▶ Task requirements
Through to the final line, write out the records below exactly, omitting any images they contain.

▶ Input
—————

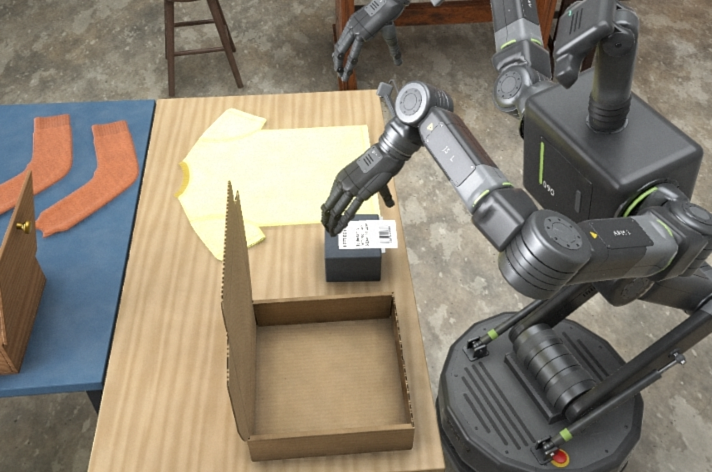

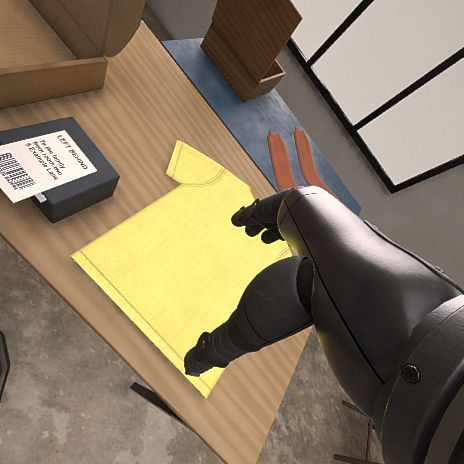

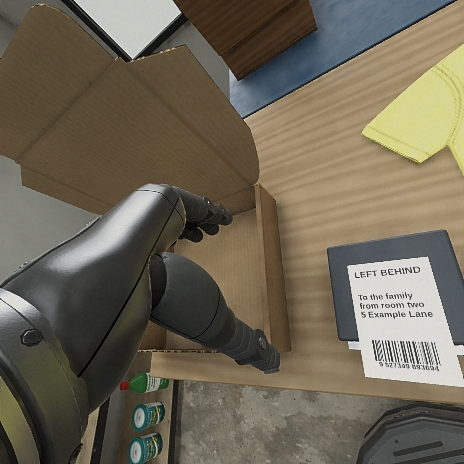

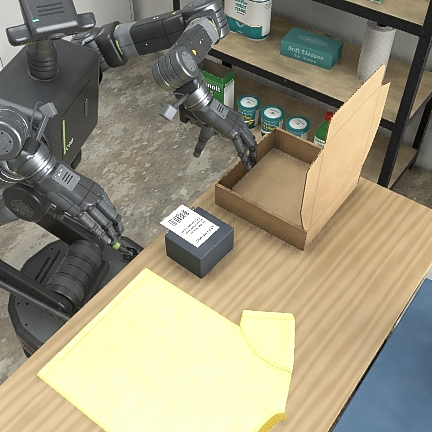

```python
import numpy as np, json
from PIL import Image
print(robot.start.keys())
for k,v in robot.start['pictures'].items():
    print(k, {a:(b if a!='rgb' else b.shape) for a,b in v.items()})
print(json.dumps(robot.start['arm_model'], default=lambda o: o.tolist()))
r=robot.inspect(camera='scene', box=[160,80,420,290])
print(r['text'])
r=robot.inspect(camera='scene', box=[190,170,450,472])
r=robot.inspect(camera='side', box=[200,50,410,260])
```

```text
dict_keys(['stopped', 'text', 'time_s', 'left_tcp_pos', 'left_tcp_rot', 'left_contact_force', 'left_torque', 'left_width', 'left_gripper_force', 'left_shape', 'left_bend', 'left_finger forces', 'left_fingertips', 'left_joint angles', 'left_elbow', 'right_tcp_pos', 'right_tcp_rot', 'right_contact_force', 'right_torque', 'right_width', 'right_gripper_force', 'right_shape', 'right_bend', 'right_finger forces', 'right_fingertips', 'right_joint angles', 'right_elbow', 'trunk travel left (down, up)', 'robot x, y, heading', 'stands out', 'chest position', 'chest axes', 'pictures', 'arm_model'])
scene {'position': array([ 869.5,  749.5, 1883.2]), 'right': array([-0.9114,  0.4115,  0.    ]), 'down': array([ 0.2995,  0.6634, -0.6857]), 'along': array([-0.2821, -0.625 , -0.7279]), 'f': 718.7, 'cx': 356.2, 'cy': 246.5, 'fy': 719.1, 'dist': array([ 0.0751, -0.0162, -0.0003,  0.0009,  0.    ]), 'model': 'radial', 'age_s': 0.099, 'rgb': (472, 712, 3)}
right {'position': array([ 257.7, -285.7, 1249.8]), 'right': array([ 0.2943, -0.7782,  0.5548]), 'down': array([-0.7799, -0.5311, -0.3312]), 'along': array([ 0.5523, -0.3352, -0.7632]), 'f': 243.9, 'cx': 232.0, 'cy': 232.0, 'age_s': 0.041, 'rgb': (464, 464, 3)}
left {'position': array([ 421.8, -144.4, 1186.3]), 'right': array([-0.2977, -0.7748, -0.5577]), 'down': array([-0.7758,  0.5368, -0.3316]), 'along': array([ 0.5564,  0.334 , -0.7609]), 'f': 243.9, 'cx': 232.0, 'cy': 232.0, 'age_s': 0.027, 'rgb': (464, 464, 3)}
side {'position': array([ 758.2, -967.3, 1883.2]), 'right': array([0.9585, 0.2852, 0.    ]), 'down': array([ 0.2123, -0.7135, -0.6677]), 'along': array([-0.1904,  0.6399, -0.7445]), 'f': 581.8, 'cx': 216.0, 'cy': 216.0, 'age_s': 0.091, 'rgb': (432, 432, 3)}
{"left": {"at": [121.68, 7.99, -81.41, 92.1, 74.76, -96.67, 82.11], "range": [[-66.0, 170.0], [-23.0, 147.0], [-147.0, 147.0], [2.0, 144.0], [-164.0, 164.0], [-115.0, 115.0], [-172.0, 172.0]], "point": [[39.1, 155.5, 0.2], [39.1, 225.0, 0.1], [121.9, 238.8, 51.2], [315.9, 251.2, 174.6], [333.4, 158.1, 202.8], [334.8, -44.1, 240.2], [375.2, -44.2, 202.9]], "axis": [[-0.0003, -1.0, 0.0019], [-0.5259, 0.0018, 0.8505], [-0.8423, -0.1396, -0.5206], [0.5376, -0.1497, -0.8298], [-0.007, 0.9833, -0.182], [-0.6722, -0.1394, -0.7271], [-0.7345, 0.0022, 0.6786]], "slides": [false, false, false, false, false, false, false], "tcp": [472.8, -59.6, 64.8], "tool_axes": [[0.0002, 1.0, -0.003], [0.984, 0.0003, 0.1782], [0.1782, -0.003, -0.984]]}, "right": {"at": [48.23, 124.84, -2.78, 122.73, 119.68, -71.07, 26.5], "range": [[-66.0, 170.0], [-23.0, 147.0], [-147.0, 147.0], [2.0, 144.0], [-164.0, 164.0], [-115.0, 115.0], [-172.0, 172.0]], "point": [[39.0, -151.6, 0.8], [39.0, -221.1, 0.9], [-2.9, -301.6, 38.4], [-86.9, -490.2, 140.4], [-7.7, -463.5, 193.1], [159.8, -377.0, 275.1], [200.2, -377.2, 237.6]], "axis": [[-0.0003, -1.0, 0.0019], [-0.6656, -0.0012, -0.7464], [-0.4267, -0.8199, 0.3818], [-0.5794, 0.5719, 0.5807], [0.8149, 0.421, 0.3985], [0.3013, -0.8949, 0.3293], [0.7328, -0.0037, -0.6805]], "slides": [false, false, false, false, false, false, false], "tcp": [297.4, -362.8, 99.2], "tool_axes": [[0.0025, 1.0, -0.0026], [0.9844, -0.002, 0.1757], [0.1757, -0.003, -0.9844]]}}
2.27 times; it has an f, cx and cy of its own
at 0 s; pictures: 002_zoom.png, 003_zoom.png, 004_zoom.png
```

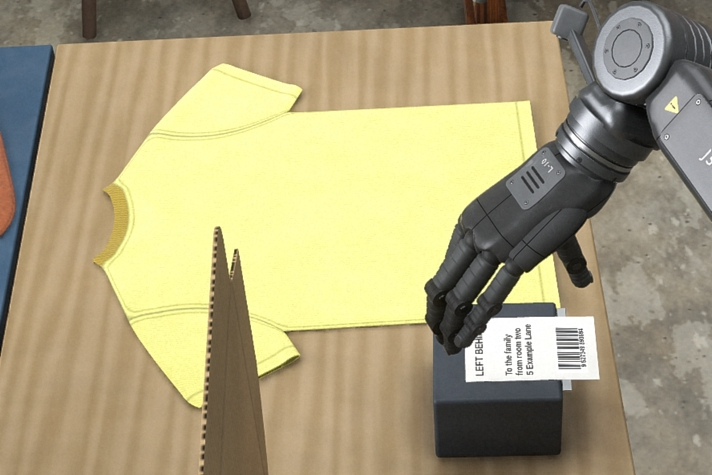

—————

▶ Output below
```python
import numpy as np, json
from PIL import Image
print(robot.start.keys())
for k,v in robot.start['pictures'].items():
    print(k, {a:(b if a!='rgb' else b.shape) for a,b in v.items()})
print(json.dumps(robot.start['arm_model'], default=lambda o: o.tolist()))
r=robot.inspect(camera='scene', box=[160,80,420,290])
print(r['text'])
r=robot.inspect(camera='scene', box=[190,170,450,472])
r=robot.inspect(camera='side', box=[200,50,410,260])
```

```text
dict_keys(['stopped', 'text', 'time_s', 'left_tcp_pos', 'left_tcp_rot', 'left_contact_force', 'left_torque', 'left_width', 'left_gripper_force', 'left_shape', 'left_bend', 'left_finger forces', 'left_fingertips', 'left_joint angles', 'left_elbow', 'right_tcp_pos', 'right_tcp_rot', 'right_contact_force', 'right_torque', 'right_width', 'right_gripper_force', 'right_shape', 'right_bend', 'right_finger forces', 'right_fingertips', 'right_joint angles', 'right_elbow', 'trunk travel left (down, up)', 'robot x, y, heading', 'stands out', 'chest position', 'chest axes', 'pictures', 'arm_model'])
scene {'position': array([ 869.5,  749.5, 1883.2]), 'right': array([-0.9114,  0.4115,  0.    ]), 'down': array([ 0.2995,  0.6634, -0.6857]), 'along': array([-0.2821, -0.625 , -0.7279]), 'f': 718.7, 'cx': 356.2, 'cy': 246.5, 'fy': 719.1, 'dist': array([ 0.0751, -0.0162, -0.0003,  0.0009,  0.    ]), 'model': 'radial', 'age_s': 0.099, 'rgb': (472, 712, 3)}
right {'position': array([ 257.7, -285.7, 1249.8]), 'right': array([ 0.2943, -0.7782,  0.5548]), 'down': array([-0.7799, -0.5311, -0.3312]), 'along': array([ 0.5523, -0.3352, -0.7632]), 'f': 243.9, 'cx': 232.0, 'cy': 232.0, 'age_s': 0.041, 'rgb': (464, 464, 3)}
left {'position': array([ 421.8, -144.4, 1186.3]), 'right': array([-0.2977, -0.7748, -0.5577]), 'down': array([-0.7758,  0.5368, -0.3316]), 'along': array([ 0.5564,  0.334 , -0.7609]), 'f': 243.9, 'cx': 232.0, 'cy': 232.0, 'age_s': 0.027, 'rgb': (464, 464, 3)}
side {'position': array([ 758.2, -967.3, 1883.2]), 'right': array([0.9585, 0.2852, 0.    ]), 'down': array([ 0.2123, -0.7135, -0.6677]), 'along': array([-0.1904,  0.6399, -0.7445]), 'f': 581.8, 'cx': 216.0, 'cy': 216.0, 'age_s': 0.091, 'rgb': (432, 432, 3)}
{"left": {"at": [121.68, 7.99, -81.41, 92.1, 74.76, -96.67, 82.11], "range": [[-66.0, 170.0], [-23.0, 147.0], [-147.0, 147.0], [2.0, 144.0], [-164.0, 164.0], [-115.0, 115.0], [-172.0, 172.0]], "point": [[39.1, 155.5, 0.2], [39.1, 225.0, 0.1], [121.9, 238.8, 51.2], [315.9, 251.2, 174.6], [333.4, 158.1, 202.8], [334.8, -44.1, 240.2], [375.2, -44.2, 202.9]], "axis": [[-0.0003, -1.0, 0.0019], [-0.5259, 0.0018, 0.8505], [-0.8423, -0.1396, -0.5206], [0.5376, -0.1497, -0.8298], [-0.007, 0.9833, -0.182], [-0.6722, -0.1394, -0.7271], [-0.7345, 0.0022, 0.6786]], "slides": [false, false, false, false, false, false, false], "tcp": [472.8, -59.6, 64.8], "tool_axes": [[0.0002, 1.0, -0.003], [0.984, 0.0003, 0.1782], [0.1782, -0.003, -0.984]]}, "right": {"at": [48.23, 124.84, -2.78, 122.73, 119.68, -71.07, 26.5], "range": [[-66.0, 170.0], [-23.0, 147.0], [-147.0, 147.0], [2.0, 144.0], [-164.0, 164.0], [-115.0, 115.0], [-172.0, 172.0]], "point": [[39.0, -151.6, 0.8], [39.0, -221.1, 0.9], [-2.9, -301.6, 38.4], [-86.9, -490.2, 140.4], [-7.7, -463.5, 193.1], [159.8, -377.0, 275.1], [200.2, -377.2, 237.6]], "axis": [[-0.0003, -1.0, 0.0019], [-0.6656, -0.0012, -0.7464], [-0.4267, -0.8199, 0.3818], [-0.5794, 0.5719, 0.5807], [0.8149, 0.421, 0.3985], [0.3013, -0.8949, 0.3293], [0.7328, -0.0037, -0.6805]], "slides": [false, false, false, false, false, false, false], "tcp": [297.4, -362.8, 99.2], "tool_axes": [[0.0025, 1.0, -0.0026], [0.9844, -0.002, 0.1757], [0.1757, -0.003, -0.9844]]}}
2.27 times; it has an f, cx and cy of its own
at 0 s; pictures: 002_zoom.png, 003_zoom.png, 004_zoom.png
```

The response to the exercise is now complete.